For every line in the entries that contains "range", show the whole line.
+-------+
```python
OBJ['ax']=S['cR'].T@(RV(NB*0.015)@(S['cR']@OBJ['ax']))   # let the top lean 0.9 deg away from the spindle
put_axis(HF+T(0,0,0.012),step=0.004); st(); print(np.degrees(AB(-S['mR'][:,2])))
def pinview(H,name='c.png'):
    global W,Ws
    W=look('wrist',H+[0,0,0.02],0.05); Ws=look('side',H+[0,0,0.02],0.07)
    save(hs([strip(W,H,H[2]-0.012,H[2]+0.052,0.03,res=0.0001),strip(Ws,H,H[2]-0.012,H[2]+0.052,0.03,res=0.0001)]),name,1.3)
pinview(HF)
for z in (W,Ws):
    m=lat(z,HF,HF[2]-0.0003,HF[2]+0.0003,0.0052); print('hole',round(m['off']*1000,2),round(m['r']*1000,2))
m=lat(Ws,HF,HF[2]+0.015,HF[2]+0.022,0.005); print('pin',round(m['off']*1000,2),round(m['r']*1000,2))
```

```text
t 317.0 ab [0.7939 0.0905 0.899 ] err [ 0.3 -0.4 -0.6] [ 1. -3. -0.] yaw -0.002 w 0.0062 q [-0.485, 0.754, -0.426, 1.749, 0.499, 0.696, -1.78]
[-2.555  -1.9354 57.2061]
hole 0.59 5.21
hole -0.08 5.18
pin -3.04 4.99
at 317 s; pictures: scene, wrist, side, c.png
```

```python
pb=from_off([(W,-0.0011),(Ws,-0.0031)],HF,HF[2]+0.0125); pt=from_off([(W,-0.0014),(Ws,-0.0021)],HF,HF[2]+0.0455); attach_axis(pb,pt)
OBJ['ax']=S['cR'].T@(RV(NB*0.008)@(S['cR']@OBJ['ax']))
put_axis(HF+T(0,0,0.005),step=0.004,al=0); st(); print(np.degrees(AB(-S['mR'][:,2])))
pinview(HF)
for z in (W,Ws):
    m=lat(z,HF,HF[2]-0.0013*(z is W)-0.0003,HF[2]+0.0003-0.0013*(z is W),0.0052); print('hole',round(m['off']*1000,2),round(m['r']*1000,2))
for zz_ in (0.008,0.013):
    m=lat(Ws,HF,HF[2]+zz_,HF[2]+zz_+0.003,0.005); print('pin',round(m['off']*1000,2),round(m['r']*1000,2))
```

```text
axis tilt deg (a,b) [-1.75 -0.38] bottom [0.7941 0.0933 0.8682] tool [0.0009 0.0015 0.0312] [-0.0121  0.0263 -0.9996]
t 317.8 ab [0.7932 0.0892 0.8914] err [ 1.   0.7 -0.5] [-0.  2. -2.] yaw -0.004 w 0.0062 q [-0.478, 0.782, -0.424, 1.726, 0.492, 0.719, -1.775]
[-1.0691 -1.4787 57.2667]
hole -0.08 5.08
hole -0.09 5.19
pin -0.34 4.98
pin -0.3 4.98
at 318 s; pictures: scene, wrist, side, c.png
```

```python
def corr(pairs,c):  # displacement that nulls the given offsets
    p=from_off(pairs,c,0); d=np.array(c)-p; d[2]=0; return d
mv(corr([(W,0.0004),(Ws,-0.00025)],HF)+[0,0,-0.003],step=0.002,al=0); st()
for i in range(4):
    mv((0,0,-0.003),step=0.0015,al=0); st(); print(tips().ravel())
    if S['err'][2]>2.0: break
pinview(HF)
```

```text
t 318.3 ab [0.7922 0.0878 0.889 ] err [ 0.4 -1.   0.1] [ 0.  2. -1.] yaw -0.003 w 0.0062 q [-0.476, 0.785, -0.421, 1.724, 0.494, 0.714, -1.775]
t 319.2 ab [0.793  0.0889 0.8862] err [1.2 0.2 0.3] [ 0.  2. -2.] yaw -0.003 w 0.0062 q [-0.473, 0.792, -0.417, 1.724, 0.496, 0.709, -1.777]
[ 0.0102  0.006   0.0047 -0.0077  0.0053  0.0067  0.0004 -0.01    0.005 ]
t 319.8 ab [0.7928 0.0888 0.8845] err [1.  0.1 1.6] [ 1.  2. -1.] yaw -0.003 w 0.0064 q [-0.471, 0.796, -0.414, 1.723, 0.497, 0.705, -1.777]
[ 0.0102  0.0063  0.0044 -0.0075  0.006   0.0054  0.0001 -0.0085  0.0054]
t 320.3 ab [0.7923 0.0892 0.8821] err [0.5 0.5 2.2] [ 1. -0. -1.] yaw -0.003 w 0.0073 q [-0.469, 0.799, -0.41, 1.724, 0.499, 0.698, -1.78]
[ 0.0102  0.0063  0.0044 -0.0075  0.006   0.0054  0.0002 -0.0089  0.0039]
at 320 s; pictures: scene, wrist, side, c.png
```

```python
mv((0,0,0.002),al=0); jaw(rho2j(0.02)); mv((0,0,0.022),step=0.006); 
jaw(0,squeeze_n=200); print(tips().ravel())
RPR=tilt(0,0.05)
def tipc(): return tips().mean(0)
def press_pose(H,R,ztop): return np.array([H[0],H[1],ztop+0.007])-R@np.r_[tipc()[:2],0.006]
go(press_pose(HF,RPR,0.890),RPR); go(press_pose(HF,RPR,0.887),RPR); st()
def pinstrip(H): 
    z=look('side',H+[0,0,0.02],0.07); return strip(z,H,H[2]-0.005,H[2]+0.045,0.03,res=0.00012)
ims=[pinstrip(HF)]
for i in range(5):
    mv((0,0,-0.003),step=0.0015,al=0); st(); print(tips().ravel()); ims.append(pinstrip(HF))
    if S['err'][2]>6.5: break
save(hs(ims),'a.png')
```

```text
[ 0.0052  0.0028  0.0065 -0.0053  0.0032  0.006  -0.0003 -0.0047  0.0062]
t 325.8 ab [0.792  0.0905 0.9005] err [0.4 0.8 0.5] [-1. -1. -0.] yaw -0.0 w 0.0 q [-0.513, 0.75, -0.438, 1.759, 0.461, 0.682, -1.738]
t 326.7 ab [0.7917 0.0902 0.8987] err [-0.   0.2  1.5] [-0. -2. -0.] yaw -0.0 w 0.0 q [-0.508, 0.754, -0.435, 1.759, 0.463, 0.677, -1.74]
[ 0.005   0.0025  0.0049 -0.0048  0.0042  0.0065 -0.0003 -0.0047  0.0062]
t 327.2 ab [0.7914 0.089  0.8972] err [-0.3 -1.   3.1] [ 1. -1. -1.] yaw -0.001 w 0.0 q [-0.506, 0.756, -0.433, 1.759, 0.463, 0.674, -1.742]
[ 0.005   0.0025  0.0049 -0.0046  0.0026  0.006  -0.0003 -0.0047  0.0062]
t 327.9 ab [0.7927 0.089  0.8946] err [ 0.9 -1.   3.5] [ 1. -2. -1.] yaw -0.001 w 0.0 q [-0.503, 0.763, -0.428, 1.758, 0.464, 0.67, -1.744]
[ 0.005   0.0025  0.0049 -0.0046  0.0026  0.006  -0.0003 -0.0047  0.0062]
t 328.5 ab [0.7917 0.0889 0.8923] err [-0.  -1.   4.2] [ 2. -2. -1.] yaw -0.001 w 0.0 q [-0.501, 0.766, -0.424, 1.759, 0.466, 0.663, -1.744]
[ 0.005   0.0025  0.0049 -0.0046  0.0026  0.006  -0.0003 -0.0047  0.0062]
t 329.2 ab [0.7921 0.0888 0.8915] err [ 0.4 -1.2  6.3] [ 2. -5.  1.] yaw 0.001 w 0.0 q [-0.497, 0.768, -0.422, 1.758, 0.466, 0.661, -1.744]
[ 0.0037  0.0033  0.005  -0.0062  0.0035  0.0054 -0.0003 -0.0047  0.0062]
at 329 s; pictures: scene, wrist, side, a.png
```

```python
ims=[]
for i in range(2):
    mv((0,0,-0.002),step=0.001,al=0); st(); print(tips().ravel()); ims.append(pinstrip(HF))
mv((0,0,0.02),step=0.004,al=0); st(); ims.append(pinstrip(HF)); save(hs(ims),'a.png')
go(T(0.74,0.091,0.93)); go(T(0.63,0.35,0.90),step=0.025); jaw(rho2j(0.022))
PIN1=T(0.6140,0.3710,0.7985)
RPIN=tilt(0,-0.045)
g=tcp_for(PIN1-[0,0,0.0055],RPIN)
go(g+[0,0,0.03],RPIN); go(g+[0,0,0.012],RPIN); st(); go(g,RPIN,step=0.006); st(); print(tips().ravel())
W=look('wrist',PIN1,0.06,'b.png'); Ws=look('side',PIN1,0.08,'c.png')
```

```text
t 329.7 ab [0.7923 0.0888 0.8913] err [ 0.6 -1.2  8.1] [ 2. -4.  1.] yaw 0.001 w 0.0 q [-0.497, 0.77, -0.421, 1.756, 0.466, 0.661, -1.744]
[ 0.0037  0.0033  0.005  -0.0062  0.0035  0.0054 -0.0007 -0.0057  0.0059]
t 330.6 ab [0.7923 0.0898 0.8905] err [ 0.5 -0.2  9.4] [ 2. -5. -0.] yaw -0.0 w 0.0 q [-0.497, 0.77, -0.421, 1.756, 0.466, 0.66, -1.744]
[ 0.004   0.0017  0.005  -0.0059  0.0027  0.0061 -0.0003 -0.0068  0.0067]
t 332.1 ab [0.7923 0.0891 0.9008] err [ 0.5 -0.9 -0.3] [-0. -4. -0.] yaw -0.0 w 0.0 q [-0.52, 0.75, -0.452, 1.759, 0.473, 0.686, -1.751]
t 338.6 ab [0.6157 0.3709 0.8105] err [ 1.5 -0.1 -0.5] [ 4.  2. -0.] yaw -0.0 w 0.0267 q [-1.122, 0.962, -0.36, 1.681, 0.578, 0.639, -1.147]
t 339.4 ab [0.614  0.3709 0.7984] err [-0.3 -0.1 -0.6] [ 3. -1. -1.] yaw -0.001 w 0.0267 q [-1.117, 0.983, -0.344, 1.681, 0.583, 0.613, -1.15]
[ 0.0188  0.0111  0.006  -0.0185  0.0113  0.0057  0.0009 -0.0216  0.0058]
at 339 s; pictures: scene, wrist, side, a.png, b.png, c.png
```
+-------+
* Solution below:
for i in range(4):
for i in range(5):
for i in range(2):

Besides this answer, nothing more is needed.